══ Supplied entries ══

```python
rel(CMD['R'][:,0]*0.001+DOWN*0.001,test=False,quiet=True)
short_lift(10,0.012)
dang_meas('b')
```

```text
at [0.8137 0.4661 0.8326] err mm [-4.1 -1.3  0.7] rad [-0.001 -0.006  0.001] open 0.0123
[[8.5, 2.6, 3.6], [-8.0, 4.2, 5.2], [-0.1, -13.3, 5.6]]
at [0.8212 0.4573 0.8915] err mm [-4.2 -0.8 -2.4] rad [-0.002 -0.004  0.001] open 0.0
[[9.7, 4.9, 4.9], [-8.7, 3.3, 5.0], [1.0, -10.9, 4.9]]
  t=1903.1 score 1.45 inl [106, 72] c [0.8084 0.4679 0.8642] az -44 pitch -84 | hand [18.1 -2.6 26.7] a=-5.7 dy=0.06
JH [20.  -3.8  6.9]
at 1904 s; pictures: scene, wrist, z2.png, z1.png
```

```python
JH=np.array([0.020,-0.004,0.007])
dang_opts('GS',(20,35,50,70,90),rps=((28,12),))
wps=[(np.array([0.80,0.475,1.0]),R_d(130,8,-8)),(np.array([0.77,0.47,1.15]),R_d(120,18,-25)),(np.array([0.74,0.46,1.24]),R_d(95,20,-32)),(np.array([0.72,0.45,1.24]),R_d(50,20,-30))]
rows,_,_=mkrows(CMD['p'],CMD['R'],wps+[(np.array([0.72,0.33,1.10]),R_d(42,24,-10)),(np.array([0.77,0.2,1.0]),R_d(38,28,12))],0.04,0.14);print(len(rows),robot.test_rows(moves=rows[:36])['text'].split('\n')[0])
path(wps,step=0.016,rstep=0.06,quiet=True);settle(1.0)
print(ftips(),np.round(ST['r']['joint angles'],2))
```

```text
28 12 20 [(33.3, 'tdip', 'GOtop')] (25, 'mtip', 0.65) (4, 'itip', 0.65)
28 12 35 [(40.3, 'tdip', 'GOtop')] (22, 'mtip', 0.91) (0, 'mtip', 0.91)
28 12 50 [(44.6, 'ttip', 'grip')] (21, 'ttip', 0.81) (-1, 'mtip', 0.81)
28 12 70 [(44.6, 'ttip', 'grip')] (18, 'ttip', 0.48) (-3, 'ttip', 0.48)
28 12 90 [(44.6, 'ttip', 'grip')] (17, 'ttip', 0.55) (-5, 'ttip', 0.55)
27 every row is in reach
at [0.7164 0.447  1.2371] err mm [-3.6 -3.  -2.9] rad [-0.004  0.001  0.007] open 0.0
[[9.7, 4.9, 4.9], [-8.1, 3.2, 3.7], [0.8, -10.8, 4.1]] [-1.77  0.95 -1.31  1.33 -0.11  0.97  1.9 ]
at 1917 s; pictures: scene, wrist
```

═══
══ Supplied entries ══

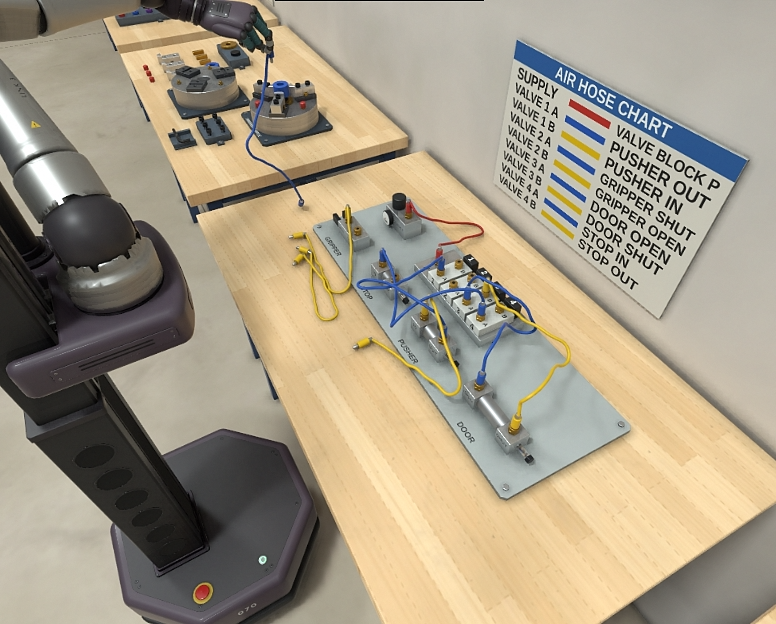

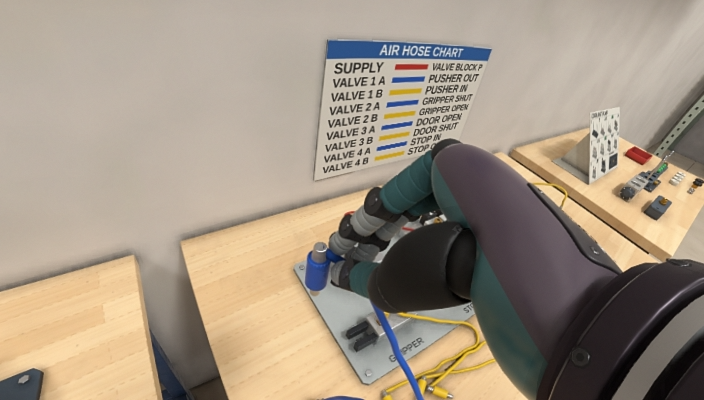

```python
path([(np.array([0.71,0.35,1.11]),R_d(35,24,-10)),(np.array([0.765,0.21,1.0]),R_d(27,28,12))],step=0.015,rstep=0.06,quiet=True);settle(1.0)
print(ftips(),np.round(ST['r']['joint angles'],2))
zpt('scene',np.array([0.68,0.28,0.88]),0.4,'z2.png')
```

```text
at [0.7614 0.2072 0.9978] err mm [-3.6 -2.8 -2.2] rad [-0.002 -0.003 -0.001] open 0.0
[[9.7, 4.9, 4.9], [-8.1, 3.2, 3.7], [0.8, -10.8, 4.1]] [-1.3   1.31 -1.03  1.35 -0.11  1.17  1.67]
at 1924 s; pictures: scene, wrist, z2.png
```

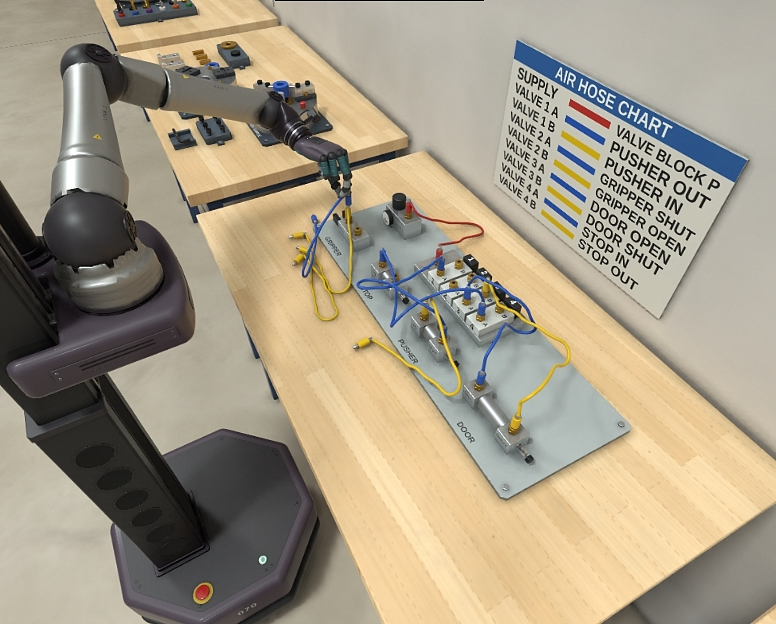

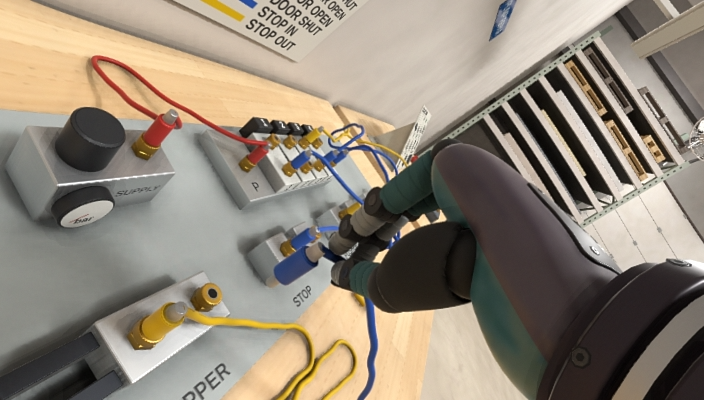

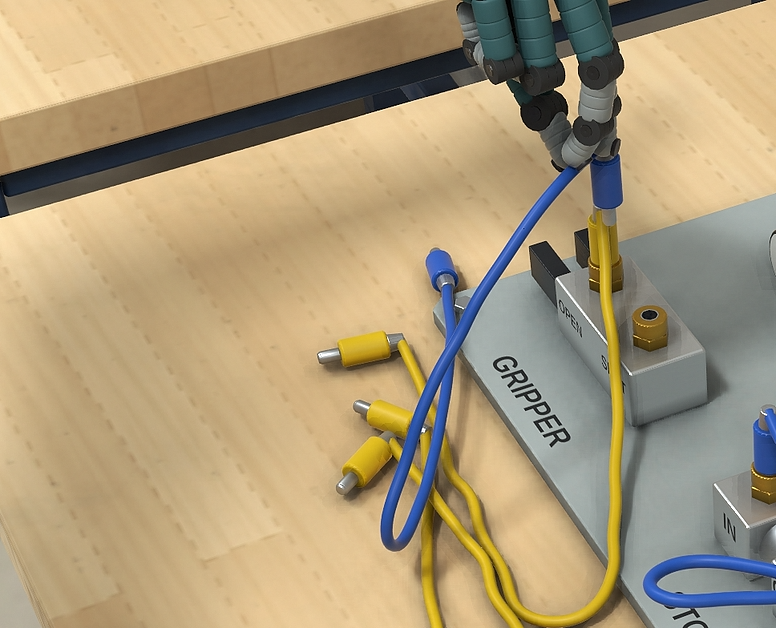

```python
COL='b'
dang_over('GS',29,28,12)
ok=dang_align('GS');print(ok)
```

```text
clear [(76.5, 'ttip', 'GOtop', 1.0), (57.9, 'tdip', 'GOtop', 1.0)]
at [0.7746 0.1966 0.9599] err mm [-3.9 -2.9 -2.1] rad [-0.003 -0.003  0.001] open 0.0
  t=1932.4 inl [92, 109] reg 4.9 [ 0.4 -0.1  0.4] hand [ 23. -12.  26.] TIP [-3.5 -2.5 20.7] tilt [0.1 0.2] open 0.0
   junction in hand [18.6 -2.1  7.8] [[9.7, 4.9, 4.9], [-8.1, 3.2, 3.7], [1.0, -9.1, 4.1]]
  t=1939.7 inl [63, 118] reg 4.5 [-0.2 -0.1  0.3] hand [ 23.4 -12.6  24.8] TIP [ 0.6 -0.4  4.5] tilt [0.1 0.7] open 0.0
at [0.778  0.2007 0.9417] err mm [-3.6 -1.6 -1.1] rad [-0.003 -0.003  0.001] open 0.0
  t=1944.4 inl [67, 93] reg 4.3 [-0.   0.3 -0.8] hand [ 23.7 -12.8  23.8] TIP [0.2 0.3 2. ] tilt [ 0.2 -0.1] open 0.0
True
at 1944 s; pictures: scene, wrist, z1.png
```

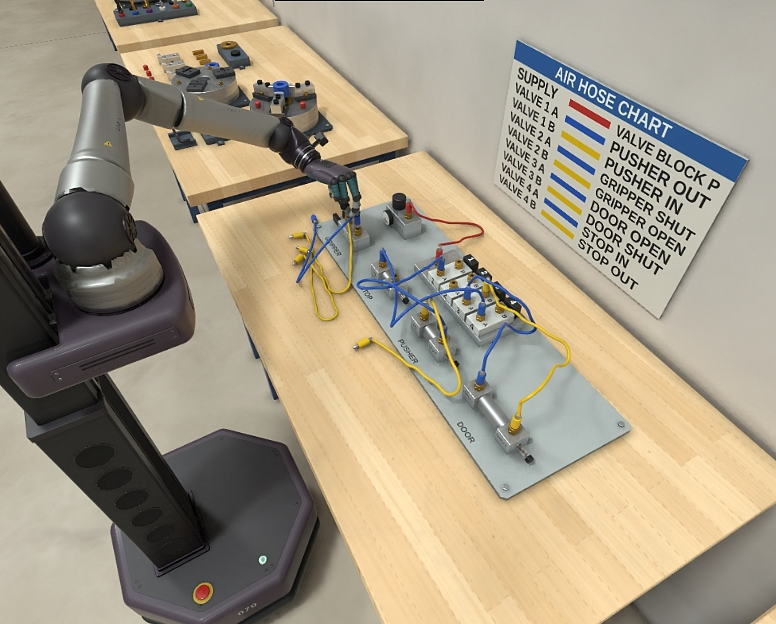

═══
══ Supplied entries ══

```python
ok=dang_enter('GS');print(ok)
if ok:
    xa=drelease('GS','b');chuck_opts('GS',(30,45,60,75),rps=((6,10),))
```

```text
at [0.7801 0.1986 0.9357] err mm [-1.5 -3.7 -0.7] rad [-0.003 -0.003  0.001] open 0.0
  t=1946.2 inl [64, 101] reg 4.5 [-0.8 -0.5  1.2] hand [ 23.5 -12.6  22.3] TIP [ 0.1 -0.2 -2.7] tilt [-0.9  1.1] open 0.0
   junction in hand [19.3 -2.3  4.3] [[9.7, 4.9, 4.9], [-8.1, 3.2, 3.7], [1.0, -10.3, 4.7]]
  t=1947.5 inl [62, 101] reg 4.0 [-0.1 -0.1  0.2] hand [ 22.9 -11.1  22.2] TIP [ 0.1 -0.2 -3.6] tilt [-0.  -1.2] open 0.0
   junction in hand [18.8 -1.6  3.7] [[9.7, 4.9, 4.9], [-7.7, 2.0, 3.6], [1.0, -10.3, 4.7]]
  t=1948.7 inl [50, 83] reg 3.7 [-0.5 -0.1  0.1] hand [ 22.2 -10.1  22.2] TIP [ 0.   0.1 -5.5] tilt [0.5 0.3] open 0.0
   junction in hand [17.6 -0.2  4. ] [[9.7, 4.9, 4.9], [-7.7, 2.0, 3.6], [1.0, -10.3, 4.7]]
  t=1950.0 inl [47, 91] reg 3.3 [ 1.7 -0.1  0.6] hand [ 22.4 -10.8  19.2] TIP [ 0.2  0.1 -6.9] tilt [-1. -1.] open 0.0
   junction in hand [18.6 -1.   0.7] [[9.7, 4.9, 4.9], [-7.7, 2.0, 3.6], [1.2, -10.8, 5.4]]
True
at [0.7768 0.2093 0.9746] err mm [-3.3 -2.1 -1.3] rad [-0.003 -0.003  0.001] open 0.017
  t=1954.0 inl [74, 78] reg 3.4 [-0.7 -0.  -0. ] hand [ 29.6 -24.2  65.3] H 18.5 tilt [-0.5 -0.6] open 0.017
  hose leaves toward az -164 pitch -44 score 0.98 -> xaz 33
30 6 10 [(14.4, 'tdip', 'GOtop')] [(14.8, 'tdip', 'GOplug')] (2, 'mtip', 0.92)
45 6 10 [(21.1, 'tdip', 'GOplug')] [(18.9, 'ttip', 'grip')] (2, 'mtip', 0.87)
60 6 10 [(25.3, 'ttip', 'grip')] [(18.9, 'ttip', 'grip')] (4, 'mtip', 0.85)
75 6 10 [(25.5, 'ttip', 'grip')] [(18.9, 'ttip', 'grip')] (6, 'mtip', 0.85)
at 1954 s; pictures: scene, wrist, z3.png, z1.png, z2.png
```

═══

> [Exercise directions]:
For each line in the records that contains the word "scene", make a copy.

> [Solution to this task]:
at 1904 s; pictures: scene, wrist, z2.png, z1.png
at 1917 s; pictures: scene, wrist
zpt('scene',np.array([0.68,0.28,0.88]),0.4,'z2.png')
at 1924 s; pictures: scene, wrist, z2.png
at 1944 s; pictures: scene, wrist, z1.png
at 1954 s; pictures: scene, wrist, z3.png, z1.png, z2.png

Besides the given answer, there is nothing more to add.